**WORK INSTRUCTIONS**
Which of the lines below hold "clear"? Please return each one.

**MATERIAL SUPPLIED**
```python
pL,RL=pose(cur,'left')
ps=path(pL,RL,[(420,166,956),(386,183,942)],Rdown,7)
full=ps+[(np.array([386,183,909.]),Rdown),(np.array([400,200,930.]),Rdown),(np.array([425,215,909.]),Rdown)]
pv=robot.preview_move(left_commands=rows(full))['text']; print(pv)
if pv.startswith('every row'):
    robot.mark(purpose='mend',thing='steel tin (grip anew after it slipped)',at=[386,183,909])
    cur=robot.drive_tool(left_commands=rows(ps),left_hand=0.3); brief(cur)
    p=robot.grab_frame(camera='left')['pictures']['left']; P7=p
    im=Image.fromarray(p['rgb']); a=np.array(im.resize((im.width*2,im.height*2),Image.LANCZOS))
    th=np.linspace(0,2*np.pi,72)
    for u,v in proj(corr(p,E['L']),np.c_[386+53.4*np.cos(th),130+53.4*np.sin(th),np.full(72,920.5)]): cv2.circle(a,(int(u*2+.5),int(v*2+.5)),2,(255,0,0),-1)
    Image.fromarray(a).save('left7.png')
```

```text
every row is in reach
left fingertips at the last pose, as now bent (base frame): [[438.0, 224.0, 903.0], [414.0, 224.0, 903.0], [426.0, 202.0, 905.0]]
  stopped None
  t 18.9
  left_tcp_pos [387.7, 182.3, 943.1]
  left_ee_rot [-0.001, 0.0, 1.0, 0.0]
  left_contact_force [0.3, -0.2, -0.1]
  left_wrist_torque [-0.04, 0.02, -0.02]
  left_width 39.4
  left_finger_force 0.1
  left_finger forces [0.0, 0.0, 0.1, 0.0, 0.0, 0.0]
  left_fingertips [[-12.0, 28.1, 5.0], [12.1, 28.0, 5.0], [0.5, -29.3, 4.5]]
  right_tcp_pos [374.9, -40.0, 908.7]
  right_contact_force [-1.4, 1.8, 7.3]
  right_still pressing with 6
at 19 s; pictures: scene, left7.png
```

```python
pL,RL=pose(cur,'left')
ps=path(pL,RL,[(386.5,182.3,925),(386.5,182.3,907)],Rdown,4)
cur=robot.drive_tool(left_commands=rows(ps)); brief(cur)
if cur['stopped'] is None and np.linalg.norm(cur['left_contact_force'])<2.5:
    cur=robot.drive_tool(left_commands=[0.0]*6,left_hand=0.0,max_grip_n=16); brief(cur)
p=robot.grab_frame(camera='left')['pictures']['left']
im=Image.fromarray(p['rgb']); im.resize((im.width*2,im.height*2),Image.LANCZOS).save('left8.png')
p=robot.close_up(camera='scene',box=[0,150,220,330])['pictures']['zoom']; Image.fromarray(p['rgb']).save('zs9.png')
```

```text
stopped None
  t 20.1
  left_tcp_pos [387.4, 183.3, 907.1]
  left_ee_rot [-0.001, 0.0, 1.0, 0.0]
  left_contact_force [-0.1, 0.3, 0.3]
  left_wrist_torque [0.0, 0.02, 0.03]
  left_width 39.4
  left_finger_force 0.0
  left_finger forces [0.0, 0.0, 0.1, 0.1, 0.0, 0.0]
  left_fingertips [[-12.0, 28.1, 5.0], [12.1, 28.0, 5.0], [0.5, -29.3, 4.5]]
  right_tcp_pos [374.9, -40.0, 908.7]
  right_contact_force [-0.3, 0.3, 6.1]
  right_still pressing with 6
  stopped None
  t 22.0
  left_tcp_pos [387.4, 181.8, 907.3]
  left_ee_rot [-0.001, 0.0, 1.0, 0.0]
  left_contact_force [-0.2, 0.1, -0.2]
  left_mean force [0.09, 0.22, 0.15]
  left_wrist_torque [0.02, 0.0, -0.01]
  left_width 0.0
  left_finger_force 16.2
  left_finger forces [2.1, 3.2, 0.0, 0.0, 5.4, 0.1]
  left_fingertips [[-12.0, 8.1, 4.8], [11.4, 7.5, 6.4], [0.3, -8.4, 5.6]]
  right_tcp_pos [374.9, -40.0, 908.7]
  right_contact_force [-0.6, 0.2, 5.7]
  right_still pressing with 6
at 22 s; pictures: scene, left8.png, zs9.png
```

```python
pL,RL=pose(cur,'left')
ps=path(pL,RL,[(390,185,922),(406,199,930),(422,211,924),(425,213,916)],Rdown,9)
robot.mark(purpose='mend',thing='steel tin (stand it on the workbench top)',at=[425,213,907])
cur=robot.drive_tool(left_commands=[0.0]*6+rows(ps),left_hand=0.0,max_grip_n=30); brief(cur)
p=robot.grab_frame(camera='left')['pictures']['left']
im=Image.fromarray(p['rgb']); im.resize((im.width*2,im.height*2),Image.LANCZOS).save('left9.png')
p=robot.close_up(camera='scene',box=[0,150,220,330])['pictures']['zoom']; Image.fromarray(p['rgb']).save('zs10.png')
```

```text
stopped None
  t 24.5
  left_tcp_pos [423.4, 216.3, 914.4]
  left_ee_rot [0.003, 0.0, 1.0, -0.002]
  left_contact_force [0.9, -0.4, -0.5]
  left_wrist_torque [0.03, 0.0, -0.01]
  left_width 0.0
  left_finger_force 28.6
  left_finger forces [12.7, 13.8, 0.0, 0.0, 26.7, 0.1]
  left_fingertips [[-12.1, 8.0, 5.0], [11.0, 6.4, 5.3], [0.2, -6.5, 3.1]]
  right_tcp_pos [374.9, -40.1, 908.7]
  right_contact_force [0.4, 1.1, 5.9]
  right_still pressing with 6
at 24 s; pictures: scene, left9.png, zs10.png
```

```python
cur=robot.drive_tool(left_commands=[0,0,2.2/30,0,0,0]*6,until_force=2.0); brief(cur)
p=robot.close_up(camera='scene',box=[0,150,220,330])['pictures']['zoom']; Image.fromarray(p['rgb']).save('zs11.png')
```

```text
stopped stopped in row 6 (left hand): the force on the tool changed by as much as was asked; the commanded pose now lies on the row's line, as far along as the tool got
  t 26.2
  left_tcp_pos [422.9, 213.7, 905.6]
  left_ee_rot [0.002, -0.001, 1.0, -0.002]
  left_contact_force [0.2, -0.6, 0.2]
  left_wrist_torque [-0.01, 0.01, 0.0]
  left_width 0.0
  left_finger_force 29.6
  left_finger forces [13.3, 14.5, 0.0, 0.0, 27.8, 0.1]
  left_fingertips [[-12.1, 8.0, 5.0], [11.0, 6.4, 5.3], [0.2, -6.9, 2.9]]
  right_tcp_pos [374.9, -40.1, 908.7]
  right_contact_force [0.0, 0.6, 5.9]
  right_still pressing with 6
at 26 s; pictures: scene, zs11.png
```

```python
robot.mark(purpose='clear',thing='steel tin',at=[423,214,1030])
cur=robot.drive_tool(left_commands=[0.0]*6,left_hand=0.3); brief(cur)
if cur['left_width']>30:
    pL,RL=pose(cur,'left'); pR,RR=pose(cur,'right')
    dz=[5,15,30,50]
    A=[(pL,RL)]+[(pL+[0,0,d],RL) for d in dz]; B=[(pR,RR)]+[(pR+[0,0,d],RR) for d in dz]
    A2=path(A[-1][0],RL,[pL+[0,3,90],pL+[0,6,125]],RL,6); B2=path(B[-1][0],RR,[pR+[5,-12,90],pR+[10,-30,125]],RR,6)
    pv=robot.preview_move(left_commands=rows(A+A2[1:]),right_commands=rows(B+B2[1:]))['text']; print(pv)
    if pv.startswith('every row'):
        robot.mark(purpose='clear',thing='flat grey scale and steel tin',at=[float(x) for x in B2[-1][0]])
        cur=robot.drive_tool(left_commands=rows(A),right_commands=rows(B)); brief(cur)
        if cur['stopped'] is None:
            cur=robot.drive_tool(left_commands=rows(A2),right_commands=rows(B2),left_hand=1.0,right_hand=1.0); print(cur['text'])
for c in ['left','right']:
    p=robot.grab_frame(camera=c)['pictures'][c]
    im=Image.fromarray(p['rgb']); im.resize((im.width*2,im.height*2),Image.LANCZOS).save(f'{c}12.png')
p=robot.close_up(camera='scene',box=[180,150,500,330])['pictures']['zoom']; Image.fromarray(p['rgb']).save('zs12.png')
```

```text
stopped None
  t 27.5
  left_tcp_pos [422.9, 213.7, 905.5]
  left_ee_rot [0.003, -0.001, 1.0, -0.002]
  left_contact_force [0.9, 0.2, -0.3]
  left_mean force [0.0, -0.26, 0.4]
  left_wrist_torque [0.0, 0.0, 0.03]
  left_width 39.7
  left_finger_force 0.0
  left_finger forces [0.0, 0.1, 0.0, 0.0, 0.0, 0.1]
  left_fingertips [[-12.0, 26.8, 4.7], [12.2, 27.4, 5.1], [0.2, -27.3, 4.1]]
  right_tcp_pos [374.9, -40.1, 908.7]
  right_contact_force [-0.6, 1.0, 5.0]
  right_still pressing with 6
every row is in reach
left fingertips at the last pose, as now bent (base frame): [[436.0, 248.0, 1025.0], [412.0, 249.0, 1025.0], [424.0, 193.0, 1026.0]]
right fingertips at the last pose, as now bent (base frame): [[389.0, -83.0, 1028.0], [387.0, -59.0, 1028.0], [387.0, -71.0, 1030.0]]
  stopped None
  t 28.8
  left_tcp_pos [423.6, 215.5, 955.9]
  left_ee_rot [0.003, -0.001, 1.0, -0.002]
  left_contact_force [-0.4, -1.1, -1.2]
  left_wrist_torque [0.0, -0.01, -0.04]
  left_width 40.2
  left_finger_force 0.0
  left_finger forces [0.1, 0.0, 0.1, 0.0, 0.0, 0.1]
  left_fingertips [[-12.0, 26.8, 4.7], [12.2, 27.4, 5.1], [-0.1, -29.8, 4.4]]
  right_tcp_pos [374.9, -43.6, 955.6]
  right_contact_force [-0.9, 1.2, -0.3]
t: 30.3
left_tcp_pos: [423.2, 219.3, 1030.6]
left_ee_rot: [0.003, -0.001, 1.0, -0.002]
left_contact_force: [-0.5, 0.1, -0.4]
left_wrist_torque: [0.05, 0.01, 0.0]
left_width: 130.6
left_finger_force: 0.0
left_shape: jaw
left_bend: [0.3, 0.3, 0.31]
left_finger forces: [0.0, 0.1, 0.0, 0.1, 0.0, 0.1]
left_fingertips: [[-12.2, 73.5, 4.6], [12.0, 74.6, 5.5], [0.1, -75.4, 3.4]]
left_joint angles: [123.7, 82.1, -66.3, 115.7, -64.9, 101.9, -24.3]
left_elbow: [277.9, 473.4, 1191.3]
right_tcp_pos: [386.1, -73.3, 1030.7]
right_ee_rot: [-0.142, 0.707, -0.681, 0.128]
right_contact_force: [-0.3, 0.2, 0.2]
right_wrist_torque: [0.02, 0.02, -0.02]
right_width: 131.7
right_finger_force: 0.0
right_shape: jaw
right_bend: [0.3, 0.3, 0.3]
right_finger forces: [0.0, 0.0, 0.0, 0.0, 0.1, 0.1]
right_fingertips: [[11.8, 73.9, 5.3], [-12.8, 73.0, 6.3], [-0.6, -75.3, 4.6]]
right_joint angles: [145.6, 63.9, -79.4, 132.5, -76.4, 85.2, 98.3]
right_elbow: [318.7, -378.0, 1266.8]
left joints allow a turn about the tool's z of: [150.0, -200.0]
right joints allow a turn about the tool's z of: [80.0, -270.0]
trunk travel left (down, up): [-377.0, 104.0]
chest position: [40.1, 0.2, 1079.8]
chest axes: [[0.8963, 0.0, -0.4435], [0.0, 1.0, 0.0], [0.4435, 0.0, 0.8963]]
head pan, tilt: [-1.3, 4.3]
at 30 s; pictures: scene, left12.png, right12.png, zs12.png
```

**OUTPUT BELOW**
robot.mark(purpose='clear',thing='steel tin',at=[423,214,1030])
        robot.mark(purpose='clear',thing='flat grey scale and steel tin',at=[float(x) for x in B2[-1][0]])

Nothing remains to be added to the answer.